Now I passionately believe that when we pick up a product and read the ingredients on the back of the packaging or wrapping we should, given the example we’re using here, clearly see the number of teaspoons of sugar contained in that food item and not: 5 grams of “malt syrup,” 5 grams of “invert sugar” and 5 grams of “glucose”, as we currently do. Which, by the way, is equivalent to just under four teaspoons of granulated sugar. I believe that’s a basic consumer right.
The main point I wish to make here is that we are not just consumers; we are primarily citizens that produce. Which is to say, in the pursuit of consumer rights, let’s not inadvertently hand over our citizen powers to well intentioned experts from whatever sector they may come. Otherwise we may become the ones who are consumed.
After all, is that not what obesity really is: the phenomenon of being consumed by food? When we come to see this as the challenge, rather than simply reducing the consumption of unhealthy foods, we will also see that the issue is not a medical one, but a social and political one. It is about power, and a sense of civic agency, and is therefore from the perspective of helping professions best addressed by doing no harm to civic muscle. Instead of lecturing people about health inequalities, smoking cessation, and obesity why not try starting with whatever the community cares enough about to act on, and walking with them as they proceed at their own pace?
Cormac Russell.
woodman1959
This is extremely important education for us. One of the most critical aspects of modern culture where we are surrounded by “experts” governing so many key areas of our lives is the consequent lack of agency or control we feel.
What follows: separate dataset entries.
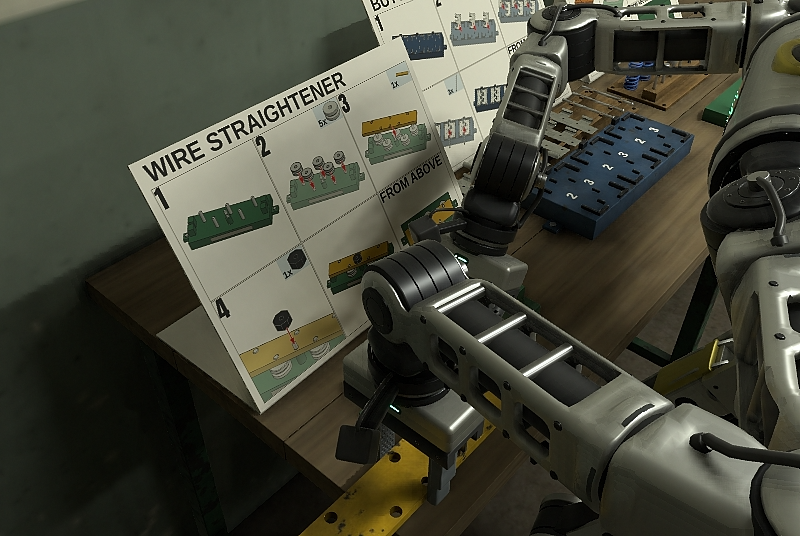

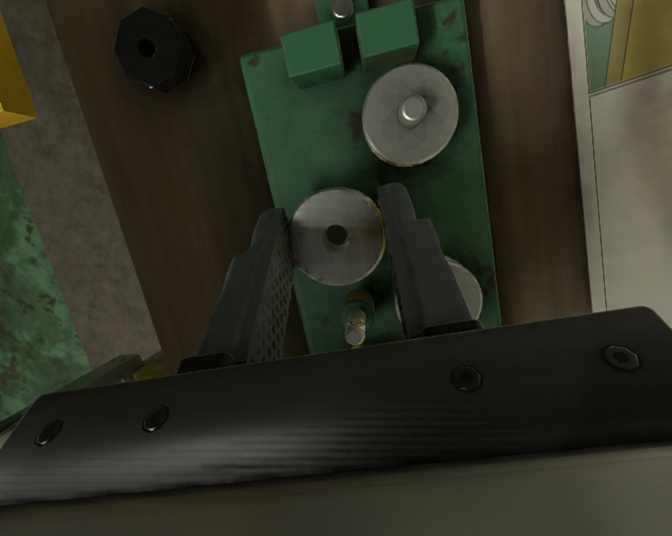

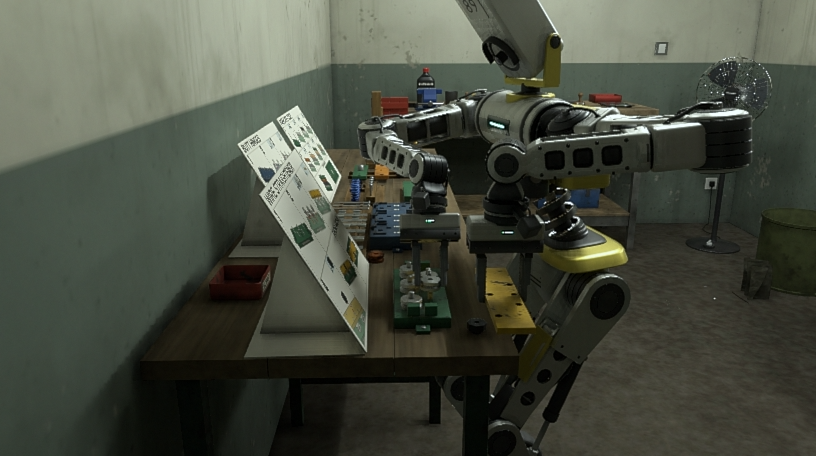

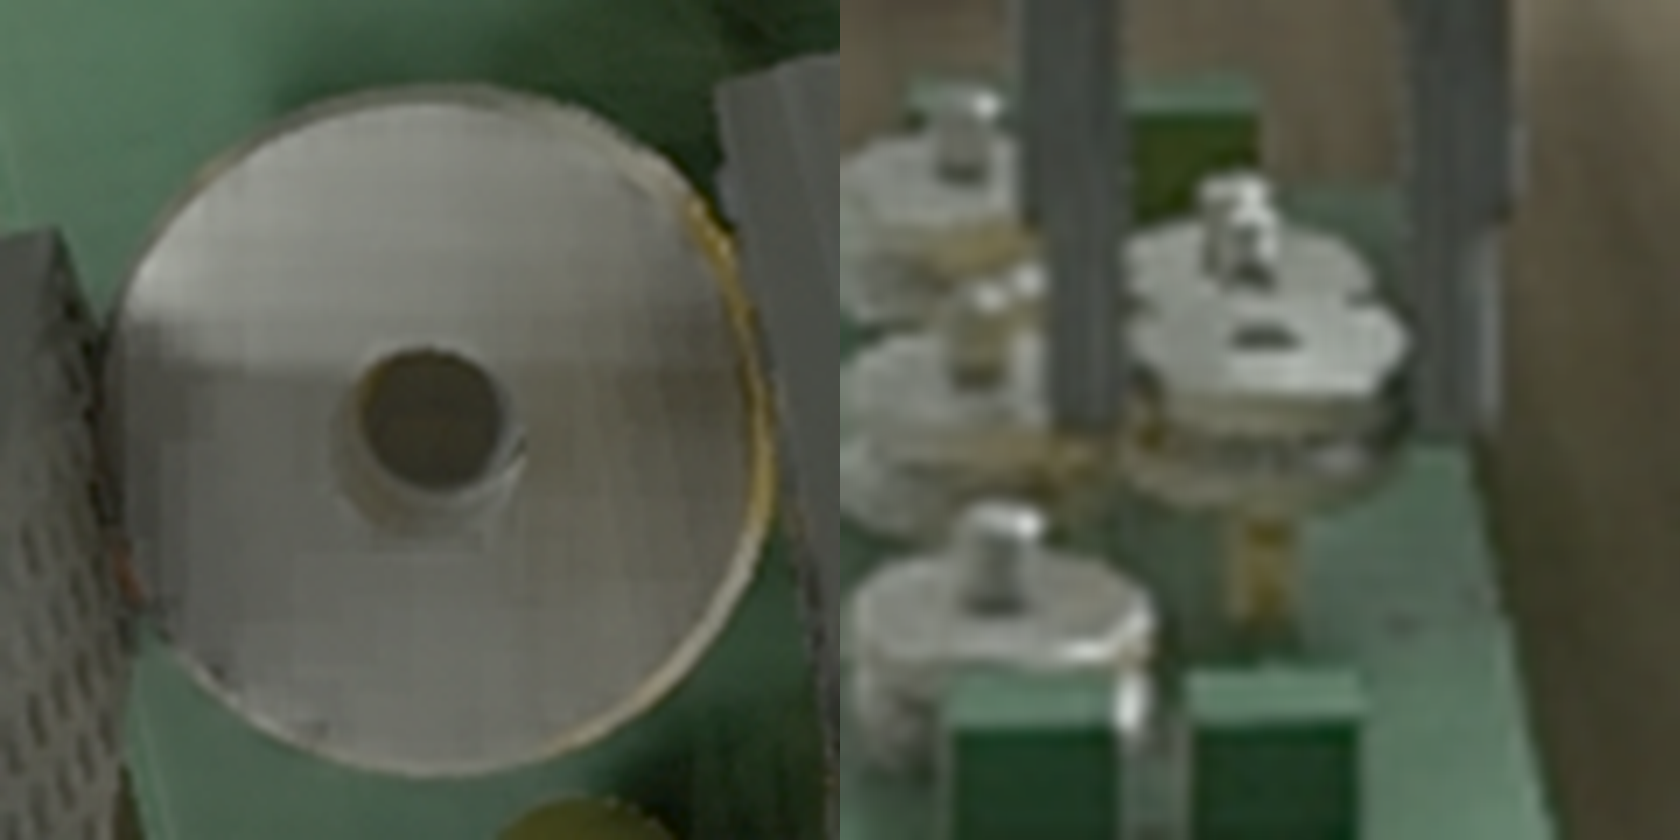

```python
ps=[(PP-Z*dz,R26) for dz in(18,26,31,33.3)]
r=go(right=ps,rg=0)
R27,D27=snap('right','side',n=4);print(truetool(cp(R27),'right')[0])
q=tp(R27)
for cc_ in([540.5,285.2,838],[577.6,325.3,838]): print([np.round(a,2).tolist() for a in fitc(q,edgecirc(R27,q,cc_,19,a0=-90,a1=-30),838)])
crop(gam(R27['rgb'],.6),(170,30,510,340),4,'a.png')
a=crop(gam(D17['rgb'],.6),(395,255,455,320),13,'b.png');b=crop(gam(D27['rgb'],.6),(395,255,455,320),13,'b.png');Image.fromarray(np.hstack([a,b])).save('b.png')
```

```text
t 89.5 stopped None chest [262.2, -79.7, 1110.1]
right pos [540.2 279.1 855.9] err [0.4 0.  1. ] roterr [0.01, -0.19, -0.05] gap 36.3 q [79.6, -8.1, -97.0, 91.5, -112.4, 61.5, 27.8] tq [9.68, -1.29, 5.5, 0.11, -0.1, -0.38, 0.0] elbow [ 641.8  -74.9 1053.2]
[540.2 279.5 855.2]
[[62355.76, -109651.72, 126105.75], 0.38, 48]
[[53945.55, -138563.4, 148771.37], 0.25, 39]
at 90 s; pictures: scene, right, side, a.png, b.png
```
The example given of how we can reclaim at least some of this (and maybe sometimes a lot!) over an issue by considering it together as a community is very inspiring indeed.
Cormac Russell
Chuffed to hear this resonates and that it useful. Thanks for taking time to comment;) Much appreciated! BW Cormac
Howard Lawrence
Hi Cormac,
We’ve organized our neighourhood (2000 households) and found lots of young teens (30ish) who want to be a group and a few (10ish) “20 somethings who want to mentor. They call the group Friday Night Besties. For almost a year they have build enriching, and in most cases activity based relationships.
Here is the Facebook page:https://www.facebook.com/groups/1622904851311766/
Irene Podolak
Thanks Cormac for sharing your words of wisdom – an excellent example of how individuals and communities can make their own “informed” decisions and choices. I would like to add that there are times when communities may lack the information they need to understand the consequences of a problem not dealt with. In my collaboration with village women in Kenya, “while I walked with them at their own pace”, I was able to share my personal experience with cervical cancer and provide some basic information about the implications of not being routinely screened. I also became aware of some of the cultural issues that were impacting the social acceptability of cervical specimen collection. It was through this rich information exchange that local village women ultimately made an informed choice on how they would address cervical cancer prevention in their village. Providing those of us who feel we can contribute to impacting health are: 1) prepared to share knowledge and power, 2) are committed to do no harm, and 3) respect that communities need to make their own informed choices, I feel there is a beneficial, supportive role we can play. Irene
Cormac Russell
Hi Irene,
Thanks so much for taking time to comment. I think what you describe is what we call traveling at the speed of trust. When you truly walk alongside people and build genuine trust then you can be heard and make an immense difference.
As you know people don’t care what we ‘outsiders’ know until they know that we care. Then we become ‘alongsiders’.
We both make the same point, perhaps with a different accent: follow the pace of those you serve before you take the initiative, follow theirs, and when the trust is deep and you’ve learned from them, then share your gift, not a minute before.